Aspects of the disclosure can also relate to a method of producing a drilling stabilizer. The method can include provisioning a drill collar and forming blades about the drill collar. The method can further include attaching a sleeve to the blades formed about the drill collar.
This summary is provided to introduce a selection of concepts that are further described below in the detailed description. This summary is not intended to identify key or essential features of the claimed subject matter, nor is it intended to be used as an aid in limiting the scope of the claimed subject matter.
Embodiments of a drilling stabilizer having a sleeve over its blades are described with reference to the following figures. The same numbers are used throughout the figures to reference like features and components.
A bottom hole assembly (BHA) 116 is suspended at the end of the drill string 104. The bottom hole assembly 116 includes a drill bit 118 at its lower end. In embodiments of the disclosure, the drill string 104 includes a number of drill pipes 120 that extend the bottom hole assembly 116 and the drill bit 118 into subterranean formations. Drilling fluid (e.g., mud) 122 is stored in a tank and/or a pit 124 formed at the wellsite. The drilling fluid can be water-based, oil-based, and so on.

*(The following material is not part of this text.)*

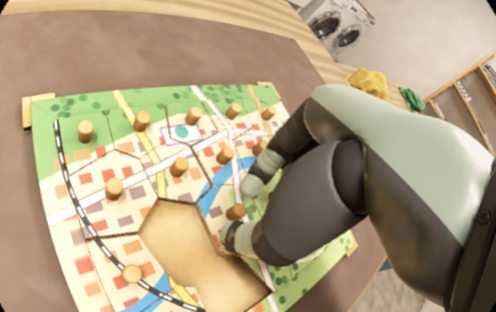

A pump 126 displaces the drilling fluid 122 to an interior passage of the drill string 104 via, for example, a port in the rotary swivel 114, causing the drilling fluid 122 to flow downwardly through the drill string 104 as indicated by directional arrow 128. The drilling fluid 122 exits the drill string 104 via ports (e.g., courses, nozzles) in the drill bit 118, and then circulates upwardly through the annulus region between the outside of the drill string 104 and the wall of the borehole 102, as indicated by directional arrows 130. In this manner, the drilling fluid 122 cools and lubricates the drill bit 118 and carries drill cuttings generated by the drill bit 118 up to the surface (e.g., as the drilling fluid 122 is returned to the pit 124 for recirculation).
In some embodiments, the bottom hole assembly 116 includes a logging-while-drilling (LWD) module 132, a measuring-while-drilling (MWD) module 134, a rotary steerable system 136, a motor, and so forth (e.g., in addition to the drill bit 118). The logging-while-drilling module 132 can be housed in a drill collar and can contain one or a number of logging tools. It should also be noted that more than one LWD module and/or MWD module can be employed (e.g., as represented by another logging-while-drilling module 138). In embodiments of the disclosure, the logging-while drilling modules 132 and/or 138 include capabilities for measuring, processing, and storing information, as well as for communicating with surface equipment, and so forth.

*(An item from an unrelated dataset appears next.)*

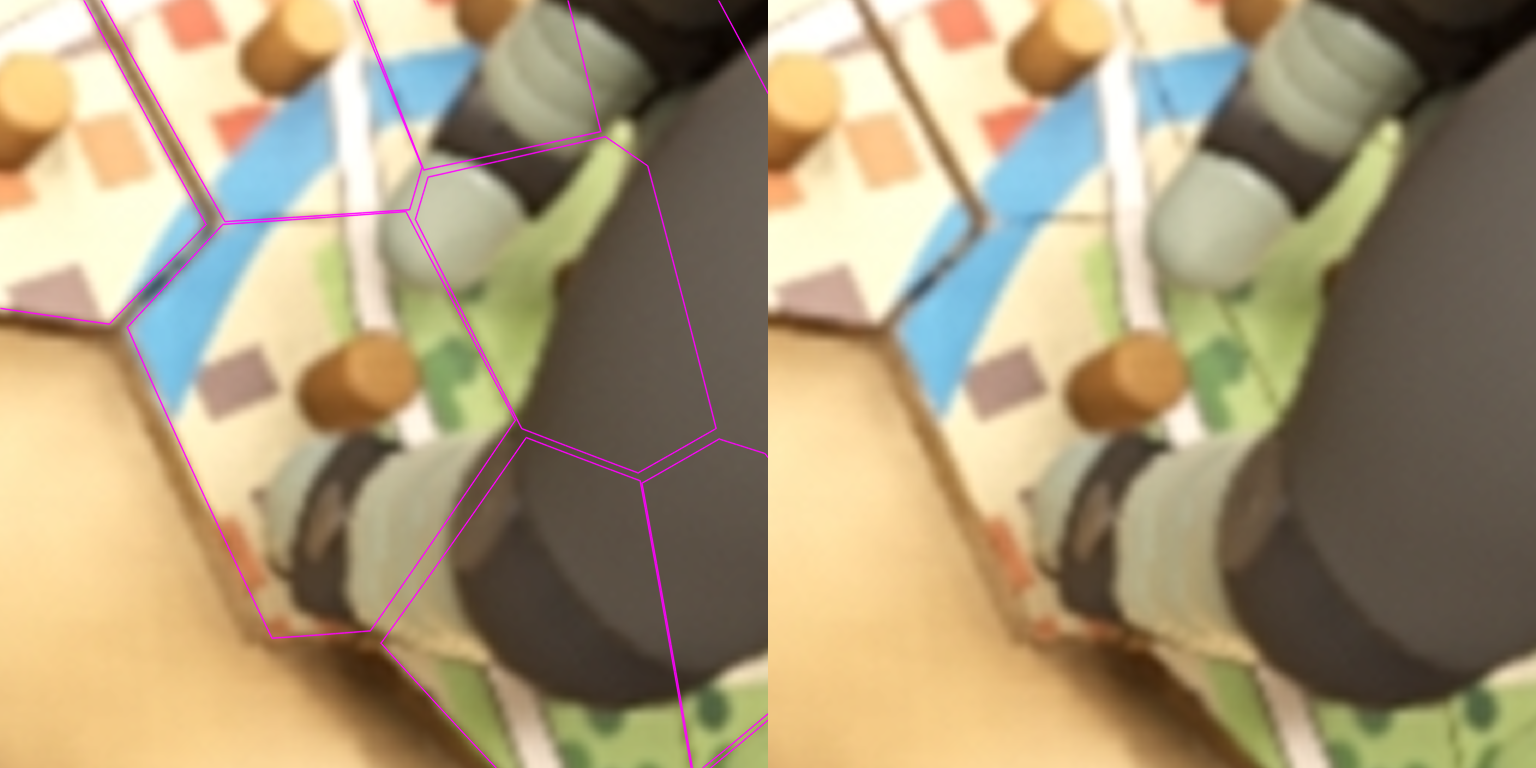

The measuring-while-drilling module 134 can also be housed in a drill collar, and can contain one or more devices for measuring characteristics of the drill string 104 and drill bit 118. The measuring-while-drilling module 134 can also include components for generating electrical power for the down hole equipment. This can include a mud turbine generator (also referred to as a “mud motor”) powered by the flow of the drilling fluid 122. However, this configuration is provided by way of example and is not meant to limit the present disclosure. In other embodiments, other power and/or battery systems can be employed. The measuring-while-drilling module 134 can include one or more of the following measuring devices: a weight-on-bit measuring device, a torque measuring device, a vibration measuring device, a shock measuring device, a stick slip measuring device, a direction measuring device, an inclination measuring device, and so on.
In embodiments of the disclosure, the wellsite system 100 is used with controlled steering or directional drilling. For example, the rotary steerable system 136 is used for directional drilling. As used herein, the term “directional drilling” describes intentional deviation of the wellbore from the path it would naturally take. Thus, directional drilling refers to steering the drill string 104 so that it travels in a desired direction. In some embodiments, directional drilling is used for offshore drilling (e.g., where multiple wells are drilled from a single platform). In other embodiments, directional drilling enables horizontal drilling through a reservoir, which enables a longer length of the wellbore to traverse the reservoir, increasing the production rate from the well. Further, directional drilling may be used in vertical drilling operations. For example, the drill bit 118 may veer off of a planned drilling trajectory because of the unpredictable nature of the formations being penetrated or the varying forces that the drill bit 118 experiences. When such deviation occurs, the wellsite system 100 may be used to guide the drill bit 118 back on course.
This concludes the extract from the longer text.